By going back in time, he is trying to prevent the death of his girlfriend in a gruesome car accident while he was driving, but he does not seem to succeed.

41 is actually a pretty good time travel story, albeit with one plot problem: If you can only travel back, you create another copy of yourself every time you do it, and you really never come back to the present. This conundrum isn’t solved in this movie, but it has a pretty neat twist at the end that makes it a worthwhile story, so much so, that you’ll be tempted to want to watch it again to make sure what you saw was what actually happened.

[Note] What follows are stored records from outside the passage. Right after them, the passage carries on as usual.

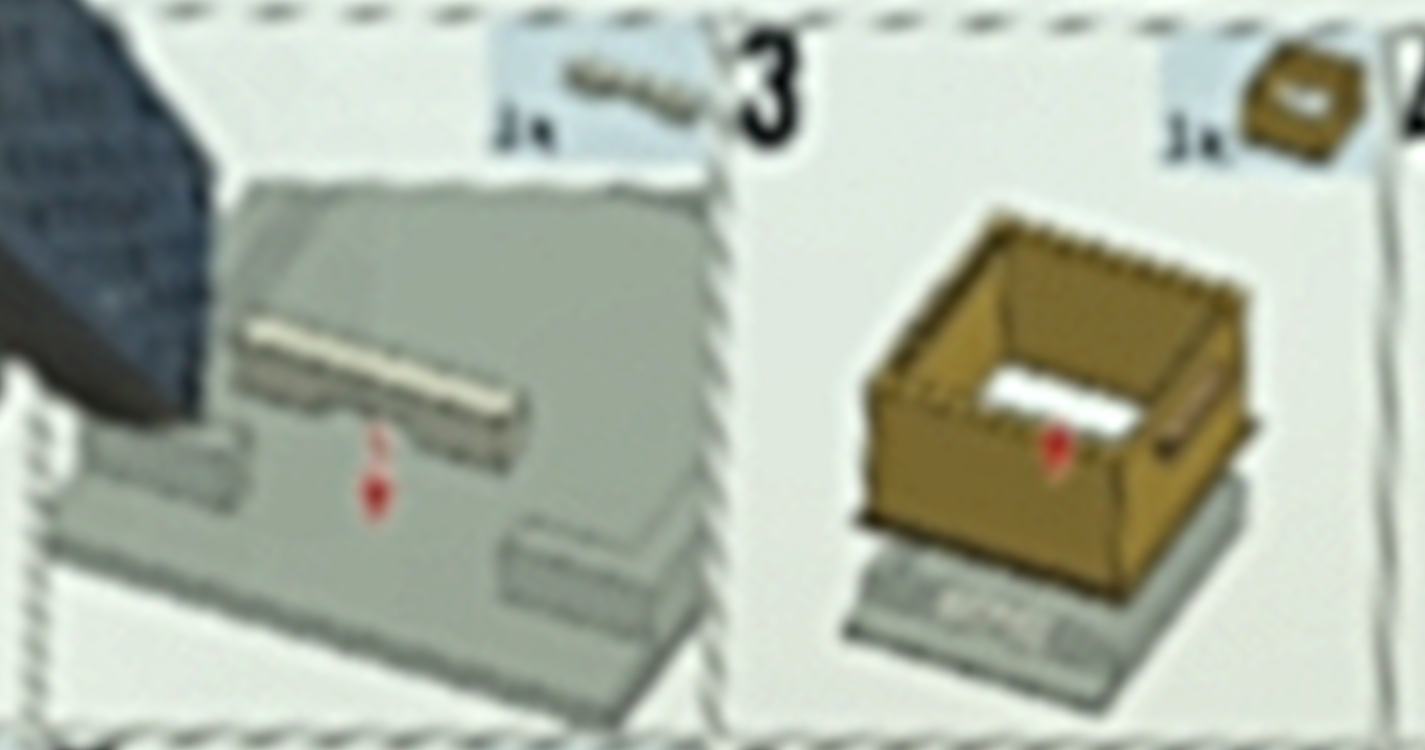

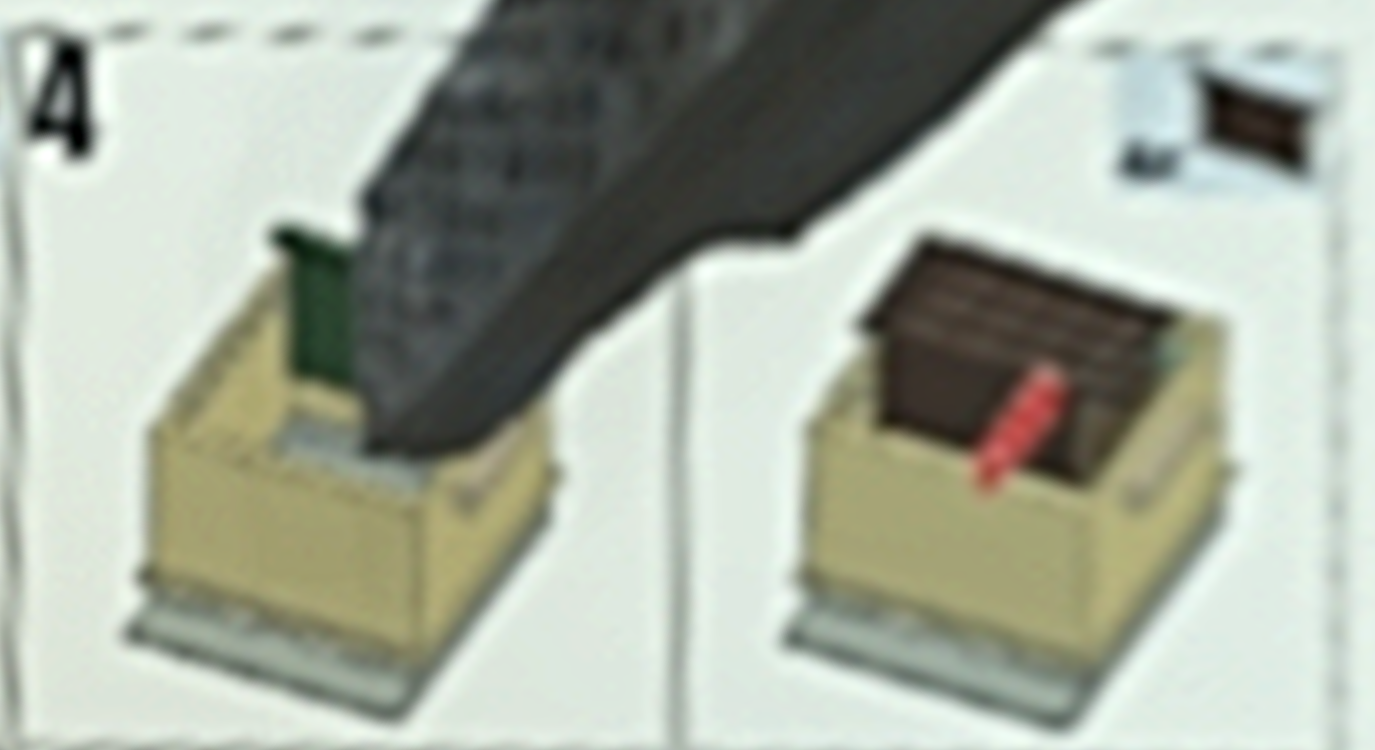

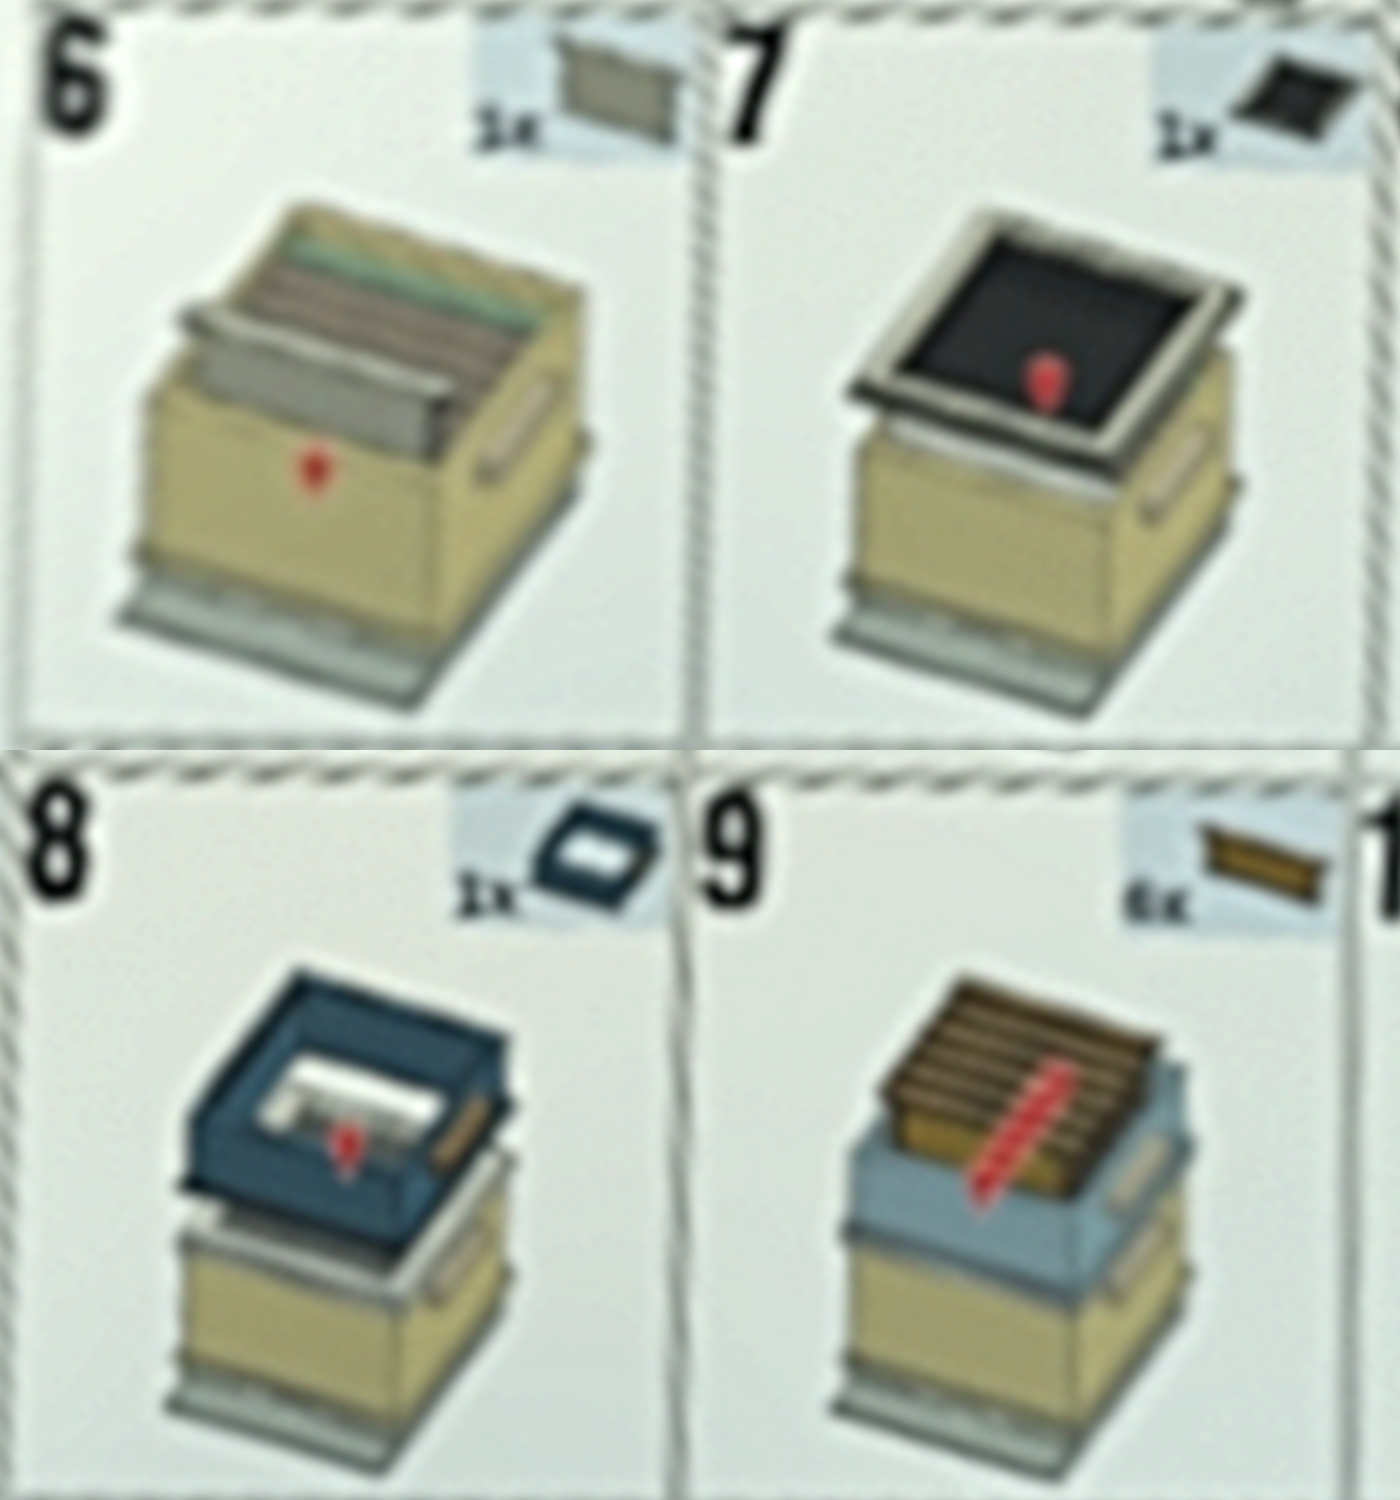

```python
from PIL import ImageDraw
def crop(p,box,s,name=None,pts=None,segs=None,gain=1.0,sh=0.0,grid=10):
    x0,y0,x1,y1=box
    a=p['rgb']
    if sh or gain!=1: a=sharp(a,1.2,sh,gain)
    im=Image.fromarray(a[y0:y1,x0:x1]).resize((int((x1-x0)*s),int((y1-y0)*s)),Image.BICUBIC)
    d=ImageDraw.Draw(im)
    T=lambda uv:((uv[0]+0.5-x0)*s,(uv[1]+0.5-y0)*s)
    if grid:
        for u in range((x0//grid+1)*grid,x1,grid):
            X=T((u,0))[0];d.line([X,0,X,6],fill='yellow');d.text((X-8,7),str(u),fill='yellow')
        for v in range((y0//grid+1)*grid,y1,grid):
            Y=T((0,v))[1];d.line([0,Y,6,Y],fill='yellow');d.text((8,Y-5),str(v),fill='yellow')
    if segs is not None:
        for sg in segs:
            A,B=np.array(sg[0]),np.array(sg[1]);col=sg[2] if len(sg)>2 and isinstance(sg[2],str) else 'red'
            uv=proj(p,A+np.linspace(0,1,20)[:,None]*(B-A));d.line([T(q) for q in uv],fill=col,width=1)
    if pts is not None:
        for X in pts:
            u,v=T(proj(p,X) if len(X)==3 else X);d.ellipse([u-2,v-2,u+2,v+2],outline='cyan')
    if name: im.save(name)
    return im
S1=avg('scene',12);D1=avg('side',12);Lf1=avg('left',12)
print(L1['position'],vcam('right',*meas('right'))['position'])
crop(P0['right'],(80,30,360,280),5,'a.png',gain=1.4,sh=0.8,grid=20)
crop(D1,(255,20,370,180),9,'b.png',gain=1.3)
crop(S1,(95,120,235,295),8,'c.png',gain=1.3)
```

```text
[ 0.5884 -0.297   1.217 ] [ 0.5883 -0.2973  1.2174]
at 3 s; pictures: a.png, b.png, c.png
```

The acting is poor, the production is skimpy, and the plot is full of major holes, but there is one hole in a bathroom in room 41 that makes it all worthwhile.

 

 

Movie Review: Alistair1918

It’s 2015 in Los Angeles. Poppy (Annie K. McVey) and her film crew are working on a documentary of homelessness in Los Angeles. As they walk the streets and parks where homeless people abound, they get approached by a man in an antique woolen brown uniform who speaks with an English accent. His name is Alistair (Guy Birtwhistle). He asks for their help. He is quick, in a nonchalant way, to tell his story: The last thing he remembers was being in the trenches in World War I in 1918, when a grenade hit. He flew through the air, and ended up landing on top of a shipping container in an industrial section of Los Angeles. He’s been here for a month and literally learned to live off the land, mostly by trapping squirrels in the park, which he roasts and eats.

He has a wife and a life in 1918, and he wants to get back. The film crew has a hard time believing him, and for the most part think he is a mentally ill person with a fantastic imagination. Only Poppy wants to believe him. She starts taking him in and tries to help him on his journey back.

Alistair1918 is a simple time travel story with an unlikely and far-fetched plot. But it works. Alistair acts like a man catapulted 100 years into the future, although he picks up modern skills astonishingly quickly. He seems to teach himself typing and learning how to use a computer and the Internet in record time. Cameras seem to come naturally to him. He is an excellent map reader and he seems to be able to figure calculations on the movement of worm holes (which are needed for time travel) very quickly. While the time travel technology is somewhat hokey, it works in this movie. The ending is surprisingly satisfying.

This is definitely a low-budget film, and as such quite successful. It was completed in 2015. Guy Birtwhistle wrote and produced the movie, and also starred as the male lead, Alistair. Annie K. McVey directed the movie, and also starred as the female lead, Poppy. With only a handful other actors, and very simple scenery, I would say Alistair 1918 is a successful, quirky, but enjoyable time travel movie.